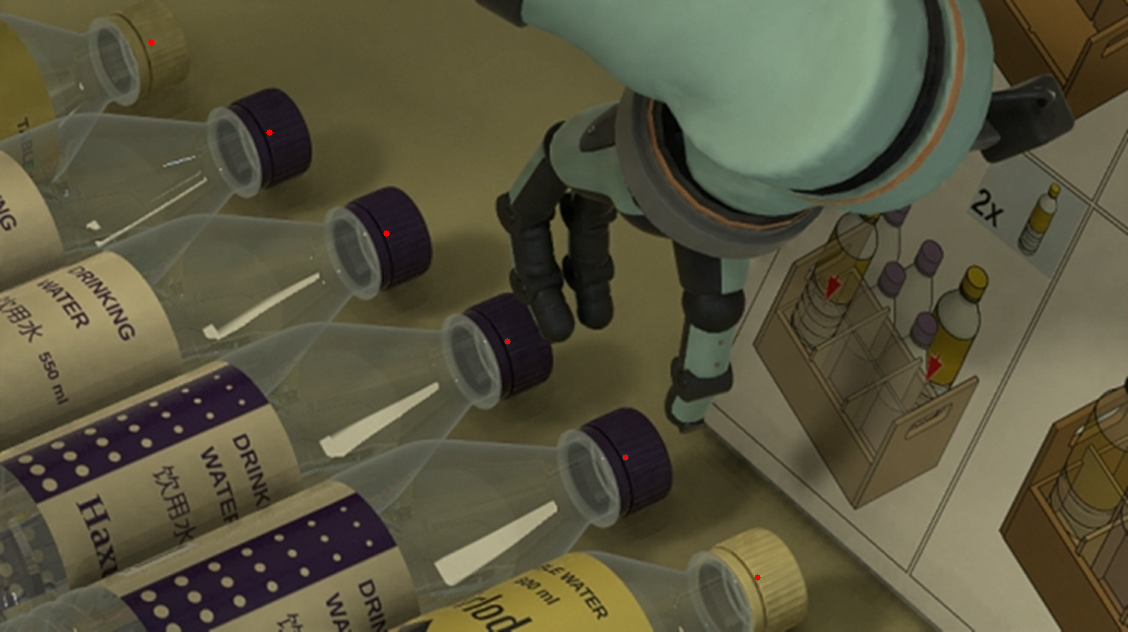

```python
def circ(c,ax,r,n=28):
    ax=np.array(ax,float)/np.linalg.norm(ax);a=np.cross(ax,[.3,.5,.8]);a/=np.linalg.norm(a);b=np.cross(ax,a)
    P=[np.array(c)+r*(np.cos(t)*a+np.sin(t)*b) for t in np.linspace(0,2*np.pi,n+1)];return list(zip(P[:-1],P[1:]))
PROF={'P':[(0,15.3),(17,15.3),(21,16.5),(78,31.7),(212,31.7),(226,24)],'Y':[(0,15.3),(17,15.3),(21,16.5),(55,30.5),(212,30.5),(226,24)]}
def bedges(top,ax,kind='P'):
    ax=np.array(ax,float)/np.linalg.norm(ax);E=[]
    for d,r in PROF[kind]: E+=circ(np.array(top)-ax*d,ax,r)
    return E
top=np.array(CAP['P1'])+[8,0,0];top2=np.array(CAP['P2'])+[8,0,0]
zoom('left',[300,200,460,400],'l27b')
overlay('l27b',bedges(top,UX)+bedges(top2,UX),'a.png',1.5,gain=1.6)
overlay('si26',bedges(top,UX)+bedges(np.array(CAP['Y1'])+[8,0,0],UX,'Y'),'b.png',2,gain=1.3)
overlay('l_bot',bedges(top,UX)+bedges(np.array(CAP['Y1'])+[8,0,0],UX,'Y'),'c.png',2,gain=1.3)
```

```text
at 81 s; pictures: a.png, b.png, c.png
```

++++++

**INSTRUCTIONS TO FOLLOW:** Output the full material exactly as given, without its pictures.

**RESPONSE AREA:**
```python
def circ(c,ax,r,n=28):
    ax=np.array(ax,float)/np.linalg.norm(ax);a=np.cross(ax,[.3,.5,.8]);a/=np.linalg.norm(a);b=np.cross(ax,a)
    P=[np.array(c)+r*(np.cos(t)*a+np.sin(t)*b) for t in np.linspace(0,2*np.pi,n+1)];return list(zip(P[:-1],P[1:]))
PROF={'P':[(0,15.3),(17,15.3),(21,16.5),(78,31.7),(212,31.7),(226,24)],'Y':[(0,15.3),(17,15.3),(21,16.5),(55,30.5),(212,30.5),(226,24)]}
def bedges(top,ax,kind='P'):
    ax=np.array(ax,float)/np.linalg.norm(ax);E=[]
    for d,r in PROF[kind]: E+=circ(np.array(top)-ax*d,ax,r)
    return E
top=np.array(CAP['P1'])+[8,0,0];top2=np.array(CAP['P2'])+[8,0,0]
zoom('left',[300,200,460,400],'l27b')
overlay('l27b',bedges(top,UX)+bedges(top2,UX),'a.png',1.5,gain=1.6)
overlay('si26',bedges(top,UX)+bedges(np.array(CAP['Y1'])+[8,0,0],UX,'Y'),'b.png',2,gain=1.3)
overlay('l_bot',bedges(top,UX)+bedges(np.array(CAP['Y1'])+[8,0,0],UX,'Y'),'c.png',2,gain=1.3)
```

```text
at 81 s; pictures: a.png, b.png, c.png
```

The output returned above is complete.